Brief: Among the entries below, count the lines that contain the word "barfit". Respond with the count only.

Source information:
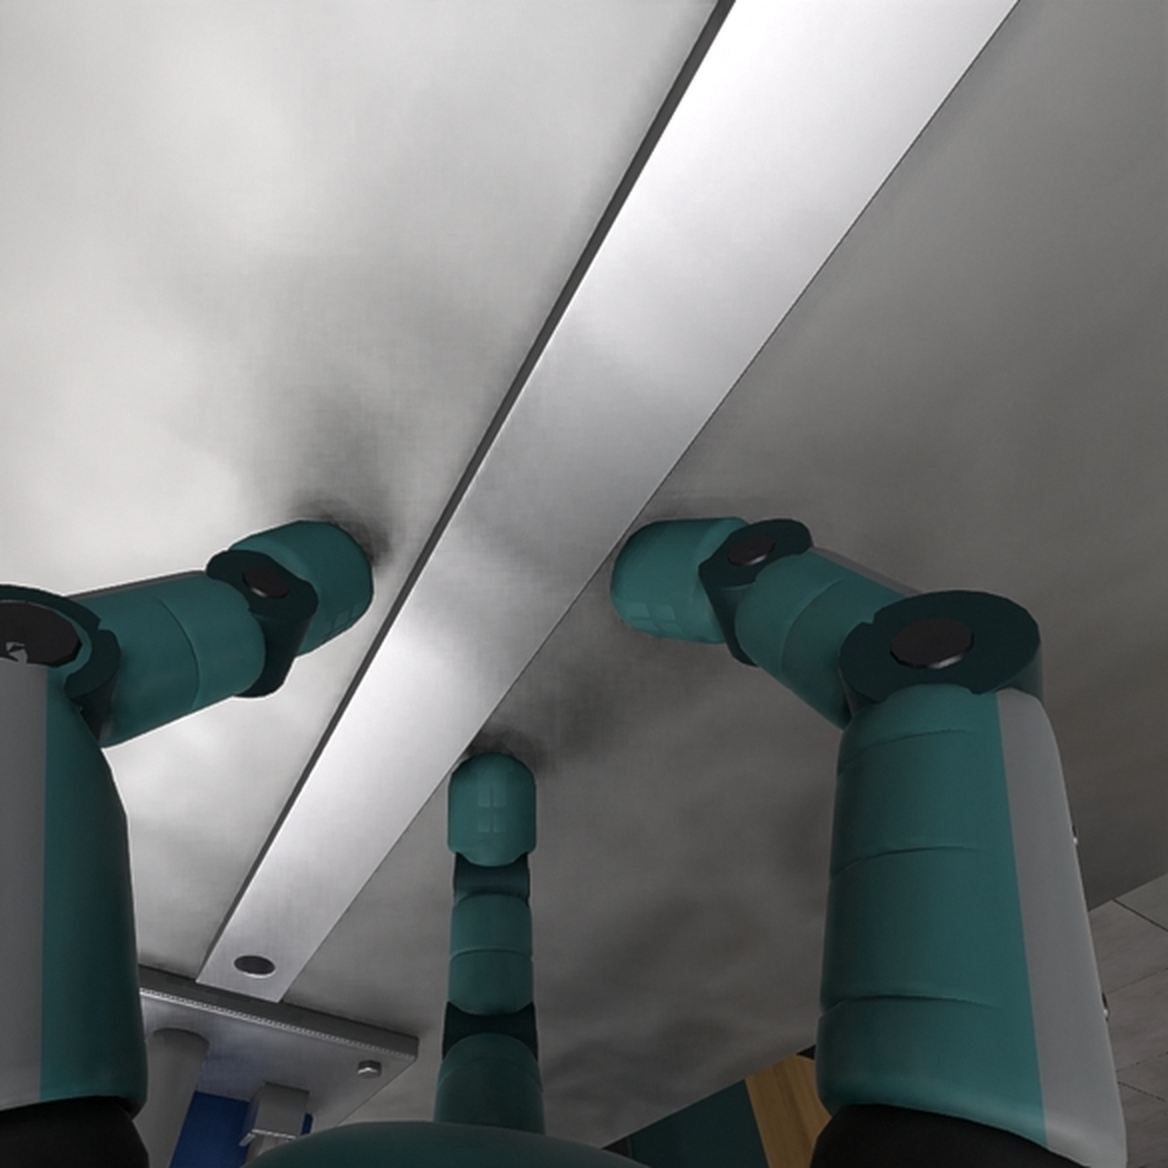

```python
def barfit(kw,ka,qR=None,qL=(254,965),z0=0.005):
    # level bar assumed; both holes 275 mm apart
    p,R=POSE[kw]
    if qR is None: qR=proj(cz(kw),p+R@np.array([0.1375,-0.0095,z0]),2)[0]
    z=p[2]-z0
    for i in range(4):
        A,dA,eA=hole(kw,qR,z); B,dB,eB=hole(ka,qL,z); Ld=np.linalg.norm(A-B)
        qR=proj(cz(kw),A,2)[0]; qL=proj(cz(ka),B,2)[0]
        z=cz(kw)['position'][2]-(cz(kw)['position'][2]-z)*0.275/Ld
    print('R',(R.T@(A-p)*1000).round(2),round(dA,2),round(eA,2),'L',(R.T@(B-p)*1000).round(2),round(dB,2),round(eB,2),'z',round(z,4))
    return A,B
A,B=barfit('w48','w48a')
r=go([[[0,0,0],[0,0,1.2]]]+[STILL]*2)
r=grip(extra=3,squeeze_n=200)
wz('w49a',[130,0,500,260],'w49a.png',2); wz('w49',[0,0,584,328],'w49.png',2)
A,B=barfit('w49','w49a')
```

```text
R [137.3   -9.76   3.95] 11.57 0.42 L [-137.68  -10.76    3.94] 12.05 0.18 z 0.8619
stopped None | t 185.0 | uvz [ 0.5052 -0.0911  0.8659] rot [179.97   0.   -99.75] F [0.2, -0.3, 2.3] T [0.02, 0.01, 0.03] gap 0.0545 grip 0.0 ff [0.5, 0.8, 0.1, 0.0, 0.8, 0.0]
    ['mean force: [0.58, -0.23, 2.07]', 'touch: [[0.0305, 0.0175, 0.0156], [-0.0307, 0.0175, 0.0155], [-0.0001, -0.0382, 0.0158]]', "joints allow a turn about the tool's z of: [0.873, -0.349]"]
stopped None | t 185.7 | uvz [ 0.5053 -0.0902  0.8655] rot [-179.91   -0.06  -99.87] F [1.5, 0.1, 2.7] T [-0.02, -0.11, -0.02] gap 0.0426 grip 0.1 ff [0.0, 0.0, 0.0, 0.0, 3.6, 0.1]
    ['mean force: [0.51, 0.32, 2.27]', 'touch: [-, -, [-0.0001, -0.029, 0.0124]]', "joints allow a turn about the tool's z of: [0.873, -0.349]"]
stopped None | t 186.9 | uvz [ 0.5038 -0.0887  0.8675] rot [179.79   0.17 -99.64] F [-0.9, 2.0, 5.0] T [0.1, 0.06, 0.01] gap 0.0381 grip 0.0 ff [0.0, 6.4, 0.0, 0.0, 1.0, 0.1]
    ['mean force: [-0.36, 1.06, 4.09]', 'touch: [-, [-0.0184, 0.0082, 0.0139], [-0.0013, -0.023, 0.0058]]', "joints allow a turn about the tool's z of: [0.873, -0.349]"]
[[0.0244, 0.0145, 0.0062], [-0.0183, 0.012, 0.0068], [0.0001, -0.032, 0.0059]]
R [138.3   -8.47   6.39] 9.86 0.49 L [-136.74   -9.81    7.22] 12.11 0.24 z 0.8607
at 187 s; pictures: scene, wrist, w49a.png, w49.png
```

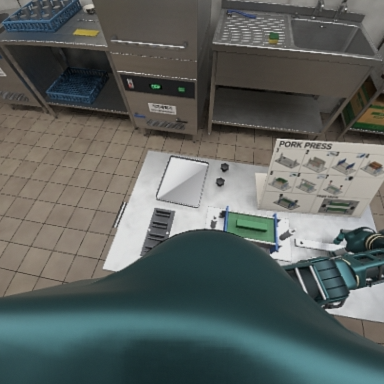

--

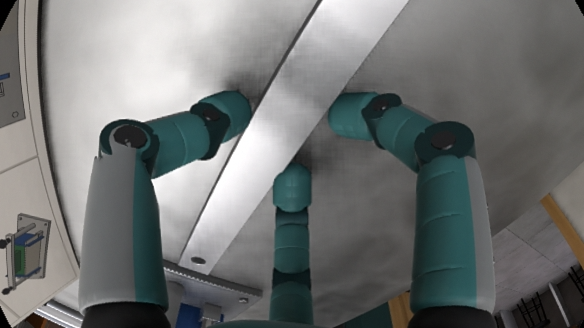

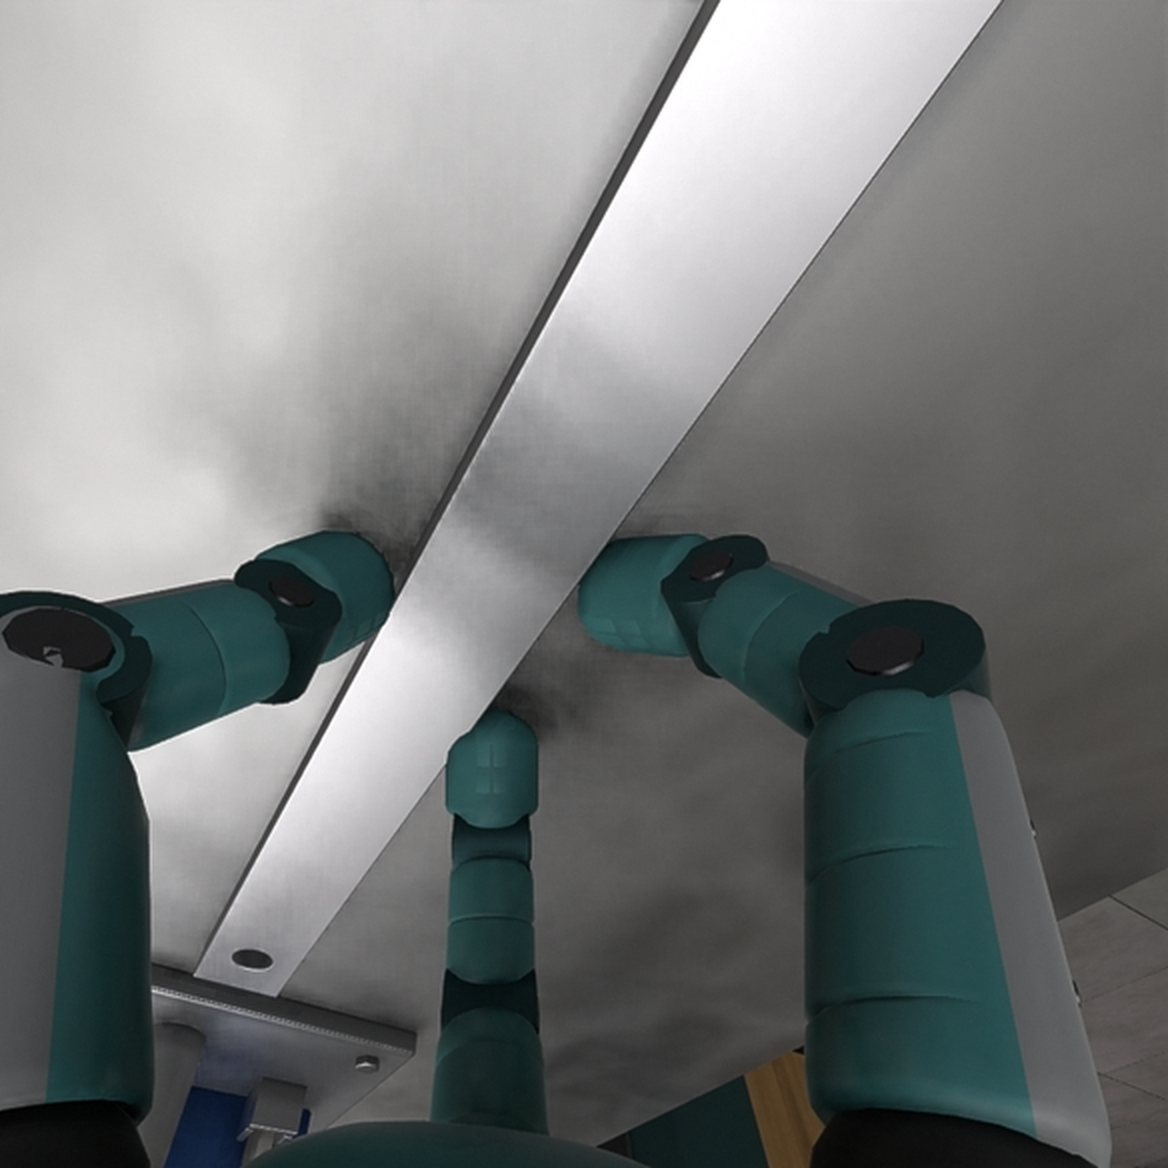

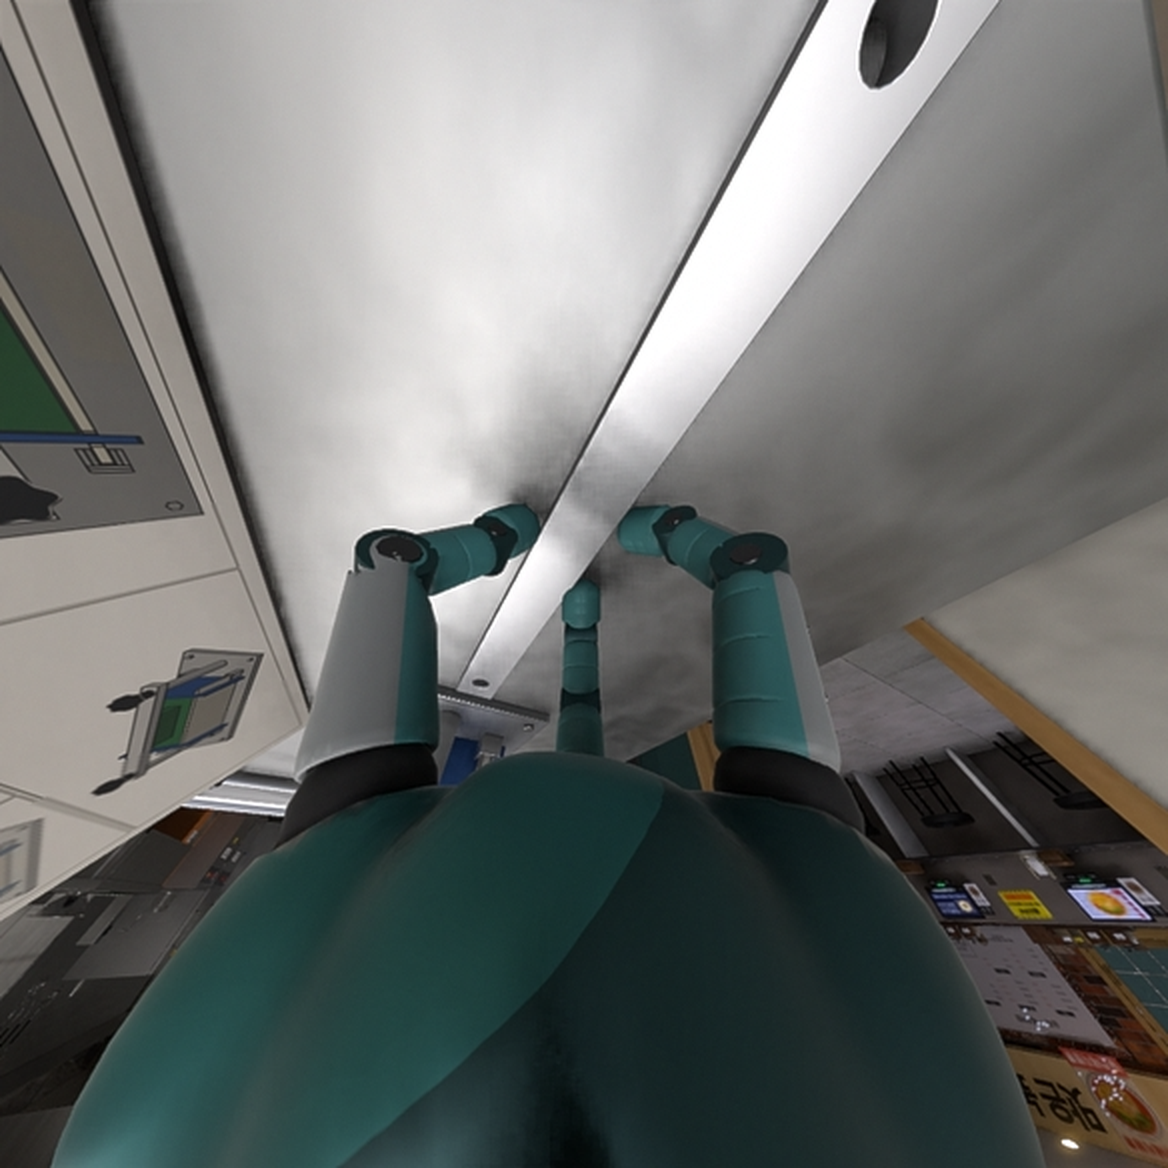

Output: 3